Survivor’s Remorse is a political show that never puts politics before character or story. Its goal is to make you laugh, not make a point, and the characters’ constant verbal sparring is one of the show’s strongest aspects. In one upcoming episode, Missy takes charge at a magazine photo shoot for Cam, firing a model because she’s too light-skinned — “a damn-near white girl.” When Reggie tells her to let it go, Missy pushes back, arguing, “All my life I have been told to let it go.” She’s sick of only seeing light-skinned, wavy-haired black women portrayed in the media — at the beginning of Season 2, she decides to stop chemically relaxing her hair and wear it naturally — and now she’s finally in a position to do something about it.
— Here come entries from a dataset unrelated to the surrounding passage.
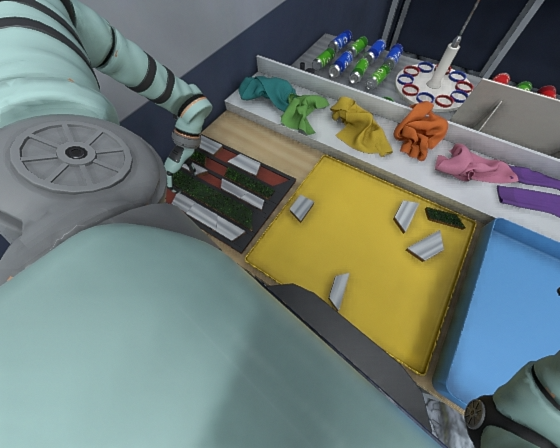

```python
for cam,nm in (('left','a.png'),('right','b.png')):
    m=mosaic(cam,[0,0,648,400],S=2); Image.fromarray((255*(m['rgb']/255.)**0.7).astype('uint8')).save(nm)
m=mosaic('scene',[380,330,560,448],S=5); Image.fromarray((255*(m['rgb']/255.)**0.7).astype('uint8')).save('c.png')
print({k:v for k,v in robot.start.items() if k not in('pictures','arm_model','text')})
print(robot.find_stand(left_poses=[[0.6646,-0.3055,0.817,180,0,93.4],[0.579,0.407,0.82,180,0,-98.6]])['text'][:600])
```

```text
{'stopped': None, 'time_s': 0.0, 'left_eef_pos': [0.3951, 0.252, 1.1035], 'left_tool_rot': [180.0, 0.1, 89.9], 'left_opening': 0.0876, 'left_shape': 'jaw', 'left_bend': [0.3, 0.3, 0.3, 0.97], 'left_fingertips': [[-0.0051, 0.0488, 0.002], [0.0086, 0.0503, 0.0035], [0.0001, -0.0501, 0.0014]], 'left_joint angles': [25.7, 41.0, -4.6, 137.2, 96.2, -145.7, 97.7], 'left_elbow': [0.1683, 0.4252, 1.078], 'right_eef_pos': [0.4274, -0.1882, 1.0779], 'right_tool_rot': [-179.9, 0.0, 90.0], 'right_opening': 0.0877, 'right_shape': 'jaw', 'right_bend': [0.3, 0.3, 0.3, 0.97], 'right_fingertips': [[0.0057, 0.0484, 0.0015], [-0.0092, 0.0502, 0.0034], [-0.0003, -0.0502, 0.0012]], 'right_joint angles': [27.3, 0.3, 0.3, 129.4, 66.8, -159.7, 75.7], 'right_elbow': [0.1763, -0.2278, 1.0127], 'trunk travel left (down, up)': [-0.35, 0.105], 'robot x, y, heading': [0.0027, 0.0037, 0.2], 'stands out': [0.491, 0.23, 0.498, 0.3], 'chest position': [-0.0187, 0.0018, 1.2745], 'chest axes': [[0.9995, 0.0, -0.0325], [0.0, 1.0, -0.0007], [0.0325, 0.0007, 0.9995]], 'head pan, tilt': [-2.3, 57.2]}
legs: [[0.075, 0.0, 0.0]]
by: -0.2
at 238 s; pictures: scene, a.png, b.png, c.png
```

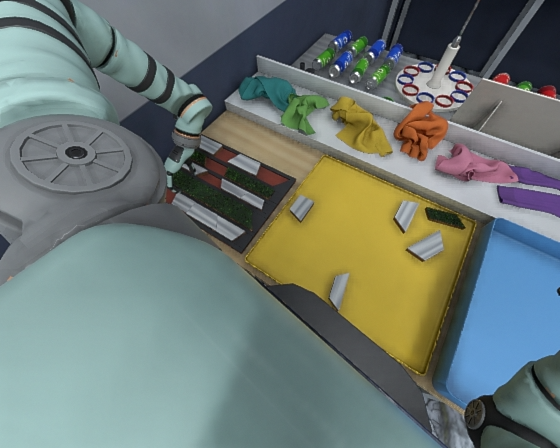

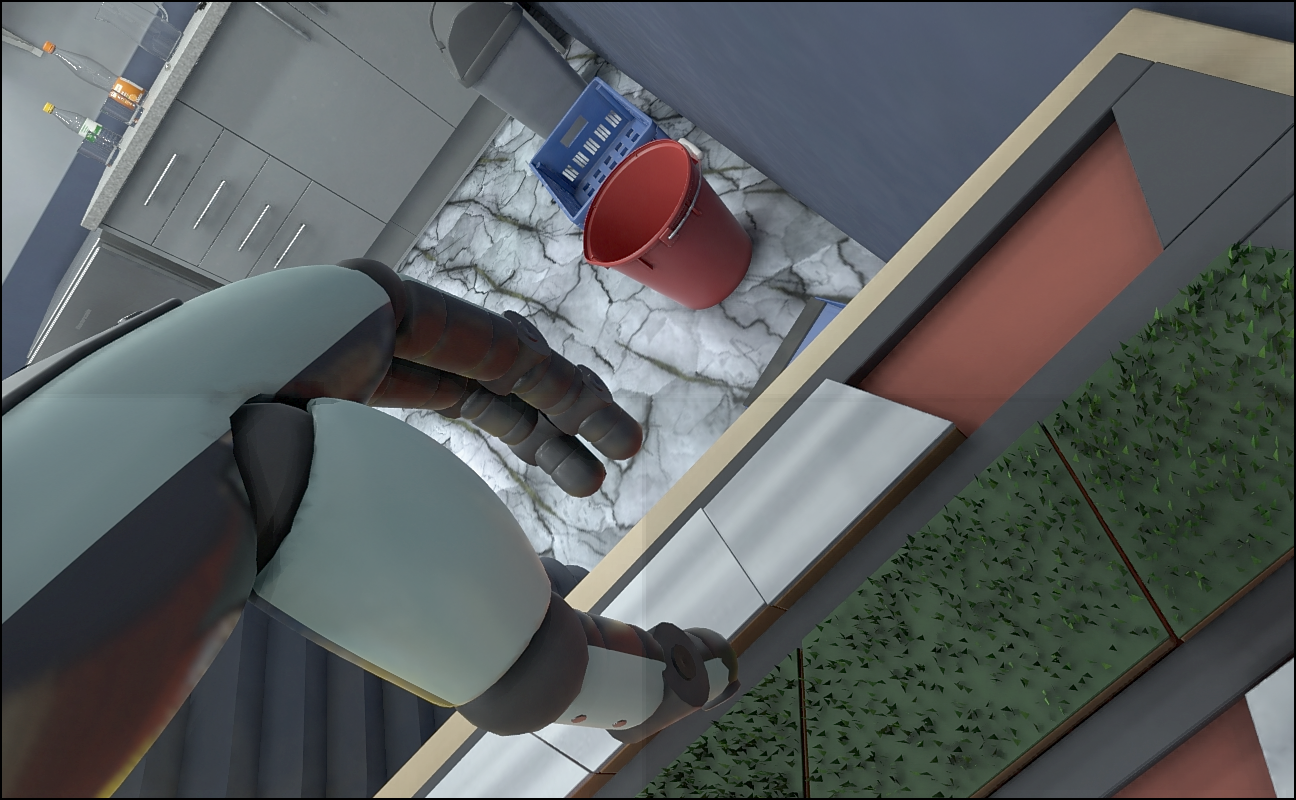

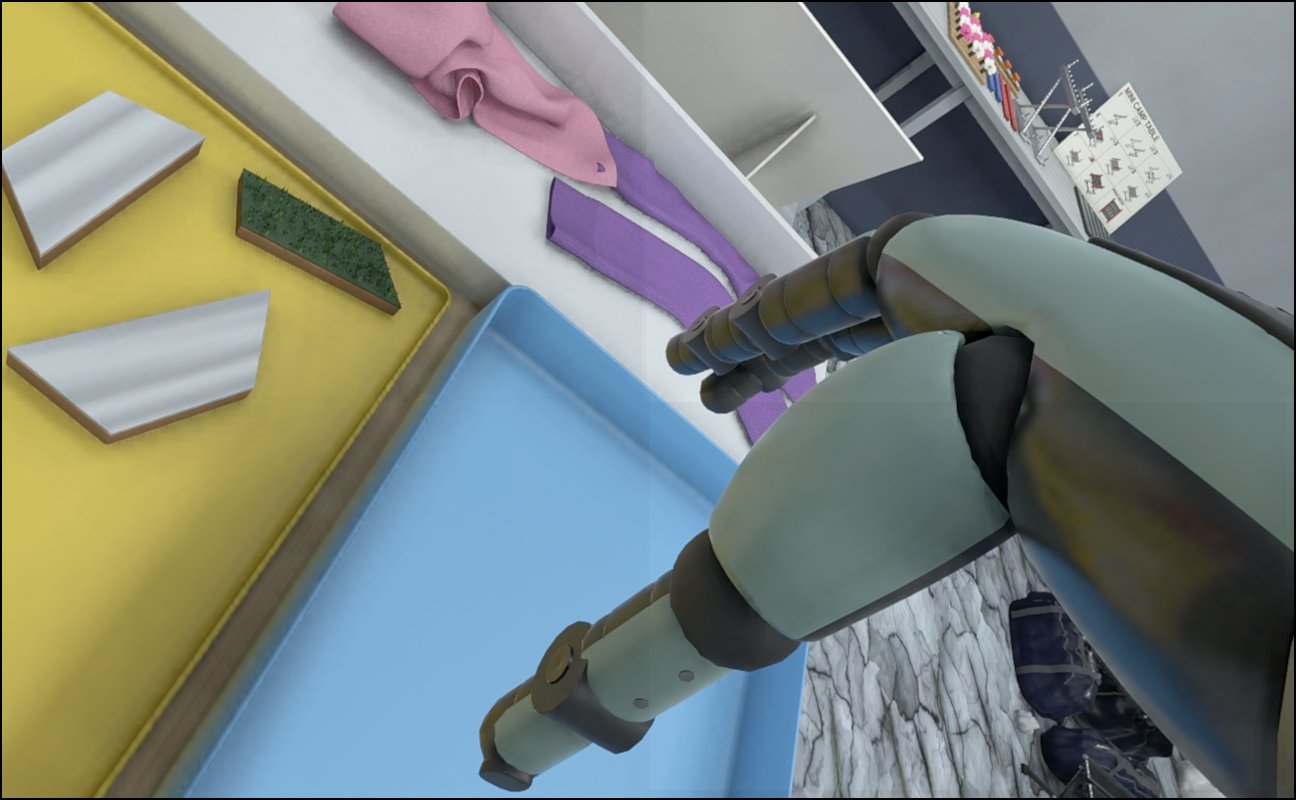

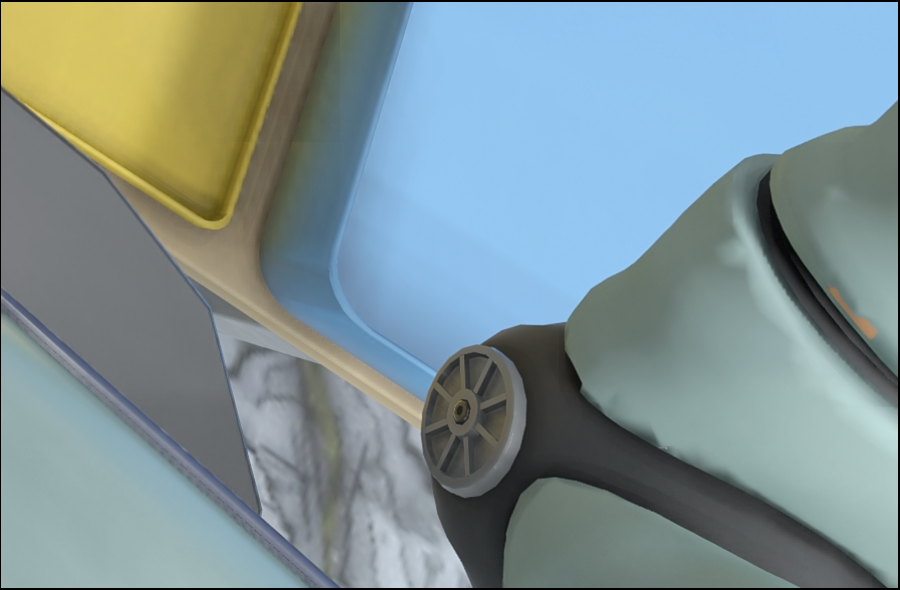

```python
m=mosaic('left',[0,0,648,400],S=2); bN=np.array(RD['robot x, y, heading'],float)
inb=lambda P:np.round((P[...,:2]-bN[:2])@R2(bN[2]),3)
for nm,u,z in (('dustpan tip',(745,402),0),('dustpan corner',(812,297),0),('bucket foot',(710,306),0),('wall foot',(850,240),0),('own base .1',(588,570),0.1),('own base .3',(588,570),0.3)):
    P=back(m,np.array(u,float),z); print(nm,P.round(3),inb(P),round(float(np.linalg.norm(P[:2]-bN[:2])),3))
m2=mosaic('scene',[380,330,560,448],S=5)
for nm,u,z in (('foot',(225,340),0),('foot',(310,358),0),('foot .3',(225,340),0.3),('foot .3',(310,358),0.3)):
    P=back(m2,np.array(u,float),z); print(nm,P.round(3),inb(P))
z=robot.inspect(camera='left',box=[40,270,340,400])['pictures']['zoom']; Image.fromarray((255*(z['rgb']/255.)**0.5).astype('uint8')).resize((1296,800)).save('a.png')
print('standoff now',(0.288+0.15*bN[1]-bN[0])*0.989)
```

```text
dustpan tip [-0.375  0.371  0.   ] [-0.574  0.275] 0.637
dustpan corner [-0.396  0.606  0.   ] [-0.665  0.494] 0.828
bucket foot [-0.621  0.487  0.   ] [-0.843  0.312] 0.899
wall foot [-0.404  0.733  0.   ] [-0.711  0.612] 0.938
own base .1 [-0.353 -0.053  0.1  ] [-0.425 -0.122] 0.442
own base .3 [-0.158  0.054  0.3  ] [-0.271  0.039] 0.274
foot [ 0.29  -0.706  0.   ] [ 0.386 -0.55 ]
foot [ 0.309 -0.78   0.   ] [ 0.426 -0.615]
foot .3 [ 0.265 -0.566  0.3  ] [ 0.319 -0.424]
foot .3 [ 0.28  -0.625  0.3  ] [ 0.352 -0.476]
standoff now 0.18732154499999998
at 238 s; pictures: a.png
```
But the show keeps adding texture to this conflict: The model confronts Missy on her way out the door — she’s got a kid, and for her this was an important job. Later, Reggie chides her for making a business decision for personal reasons, and without informing Cam. “We’re all a part of the problem sometimes,” he says. At the end of the episode, the issue isn’t neatly resolved, but Reggie and Missy grudgingly agree to move past it (and to work out the tension in bed, as this couple often does).

For all its fizzy energy and madcap scenarios — in one second season episode, Cassie undergoes vaginal rejuvenation surgery; in another, M-Chuck reams out a white re-enactor during a visit to a historic plantation, and later sleeps with her — Survivor’s Remorse has a good head on its shoulders and its feet firmly planted in the real world. The characters are forced to grapple with the expectations that come with their new social status, but they also have to come to terms with the ramifications of their own choices, navigating both the wider world and their relationships with each other — which always come first. Everyone’s just trying to do the right thing. It’s a refreshingly un-cynical approach to comedy at a time when there’s plenty of cynicism on TV.

Watch it, please.

Survivor’s Remorse airs Sundays at 10 p.m. on Starz.